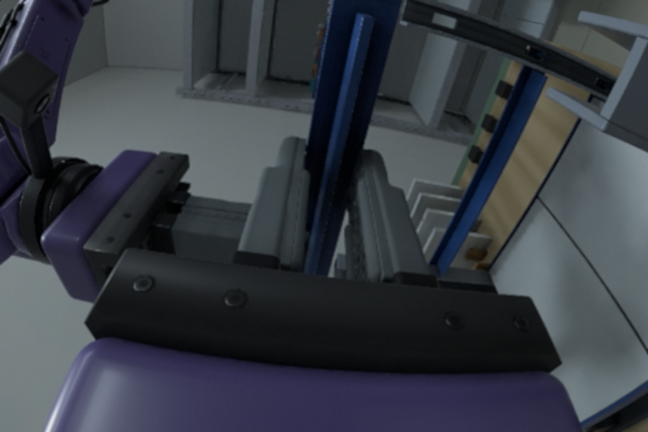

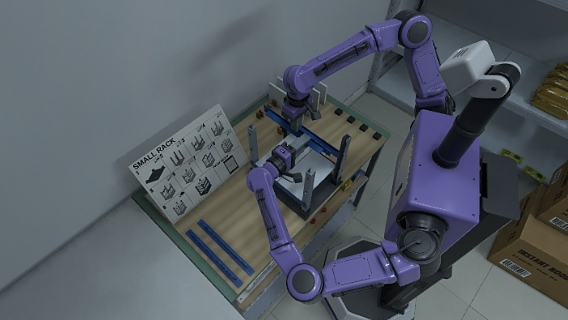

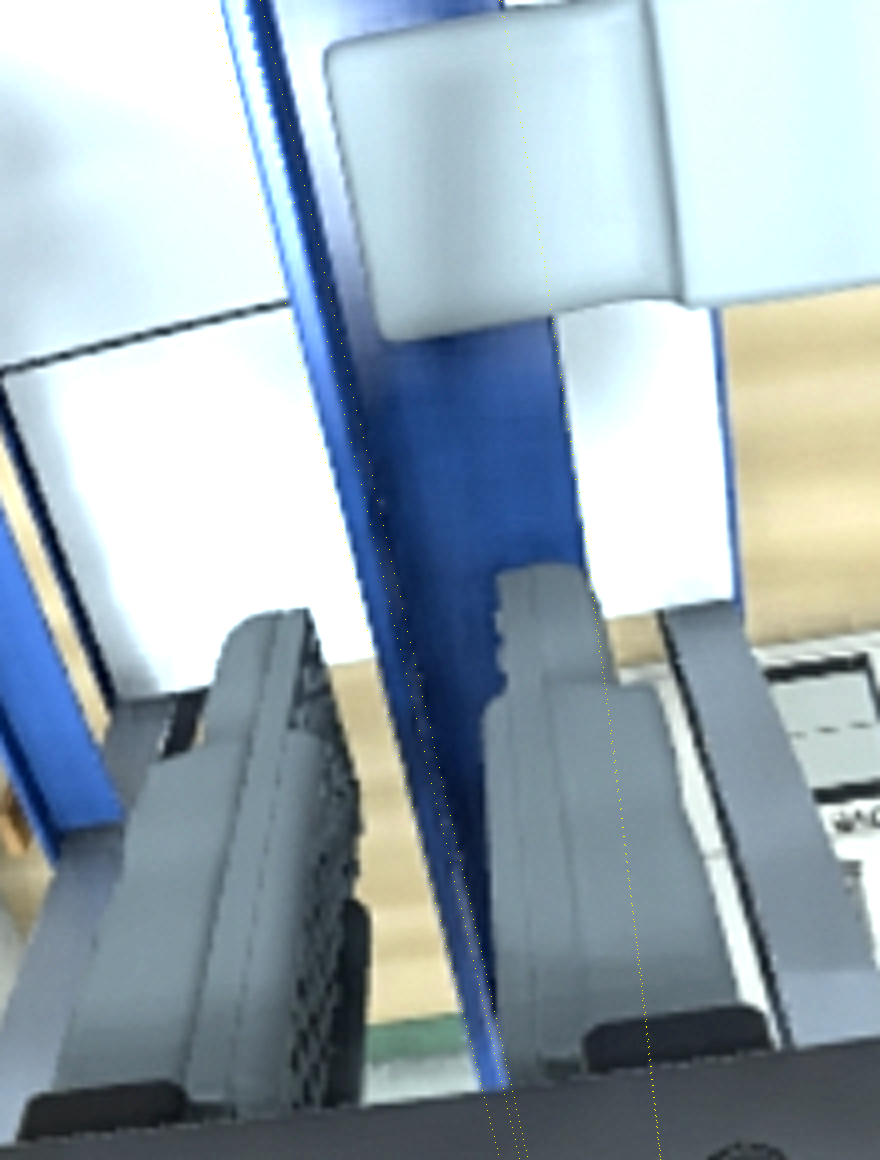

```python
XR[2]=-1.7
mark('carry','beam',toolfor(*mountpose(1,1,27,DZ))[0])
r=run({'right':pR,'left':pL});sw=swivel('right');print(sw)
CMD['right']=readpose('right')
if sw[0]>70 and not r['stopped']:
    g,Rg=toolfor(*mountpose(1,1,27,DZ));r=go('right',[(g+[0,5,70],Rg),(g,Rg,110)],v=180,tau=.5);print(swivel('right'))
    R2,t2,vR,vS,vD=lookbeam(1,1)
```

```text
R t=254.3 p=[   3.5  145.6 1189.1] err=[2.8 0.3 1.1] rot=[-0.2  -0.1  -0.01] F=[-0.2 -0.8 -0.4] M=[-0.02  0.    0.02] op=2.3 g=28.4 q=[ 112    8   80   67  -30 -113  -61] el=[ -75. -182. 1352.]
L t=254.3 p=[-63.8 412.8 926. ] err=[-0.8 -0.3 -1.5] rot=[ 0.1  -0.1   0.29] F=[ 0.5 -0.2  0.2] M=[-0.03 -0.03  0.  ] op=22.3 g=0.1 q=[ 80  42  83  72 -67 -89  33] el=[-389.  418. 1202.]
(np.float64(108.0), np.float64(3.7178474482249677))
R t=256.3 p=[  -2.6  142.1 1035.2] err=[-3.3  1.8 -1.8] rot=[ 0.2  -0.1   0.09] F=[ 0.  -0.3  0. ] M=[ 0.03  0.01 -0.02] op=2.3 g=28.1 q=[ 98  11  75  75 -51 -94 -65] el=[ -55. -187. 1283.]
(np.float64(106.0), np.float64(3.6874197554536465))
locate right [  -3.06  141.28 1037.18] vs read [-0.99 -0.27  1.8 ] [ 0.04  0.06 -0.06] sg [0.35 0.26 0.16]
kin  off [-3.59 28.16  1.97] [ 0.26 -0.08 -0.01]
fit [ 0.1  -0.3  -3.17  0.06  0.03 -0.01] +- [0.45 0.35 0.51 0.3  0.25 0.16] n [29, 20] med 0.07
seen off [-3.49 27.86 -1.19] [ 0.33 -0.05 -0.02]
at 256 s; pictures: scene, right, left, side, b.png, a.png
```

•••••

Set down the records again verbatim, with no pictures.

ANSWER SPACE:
```python
XR[2]=-1.7
mark('carry','beam',toolfor(*mountpose(1,1,27,DZ))[0])
r=run({'right':pR,'left':pL});sw=swivel('right');print(sw)
CMD['right']=readpose('right')
if sw[0]>70 and not r['stopped']:
    g,Rg=toolfor(*mountpose(1,1,27,DZ));r=go('right',[(g+[0,5,70],Rg),(g,Rg,110)],v=180,tau=.5);print(swivel('right'))
    R2,t2,vR,vS,vD=lookbeam(1,1)
```

```text
R t=254.3 p=[   3.5  145.6 1189.1] err=[2.8 0.3 1.1] rot=[-0.2  -0.1  -0.01] F=[-0.2 -0.8 -0.4] M=[-0.02  0.    0.02] op=2.3 g=28.4 q=[ 112    8   80   67  -30 -113  -61] el=[ -75. -182. 1352.]
L t=254.3 p=[-63.8 412.8 926. ] err=[-0.8 -0.3 -1.5] rot=[ 0.1  -0.1   0.29] F=[ 0.5 -0.2  0.2] M=[-0.03 -0.03  0.  ] op=22.3 g=0.1 q=[ 80  42  83  72 -67 -89  33] el=[-389.  418. 1202.]
(np.float64(108.0), np.float64(3.7178474482249677))
R t=256.3 p=[  -2.6  142.1 1035.2] err=[-3.3  1.8 -1.8] rot=[ 0.2  -0.1   0.09] F=[ 0.  -0.3  0. ] M=[ 0.03  0.01 -0.02] op=2.3 g=28.1 q=[ 98  11  75  75 -51 -94 -65] el=[ -55. -187. 1283.]
(np.float64(106.0), np.float64(3.6874197554536465))
locate right [  -3.06  141.28 1037.18] vs read [-0.99 -0.27  1.8 ] [ 0.04  0.06 -0.06] sg [0.35 0.26 0.16]
kin  off [-3.59 28.16  1.97] [ 0.26 -0.08 -0.01]
fit [ 0.1  -0.3  -3.17  0.06  0.03 -0.01] +- [0.45 0.35 0.51 0.3  0.25 0.16] n [29, 20] med 0.07
seen off [-3.49 27.86 -1.19] [ 0.33 -0.05 -0.02]
at 256 s; pictures: scene, right, left, side, b.png, a.png
```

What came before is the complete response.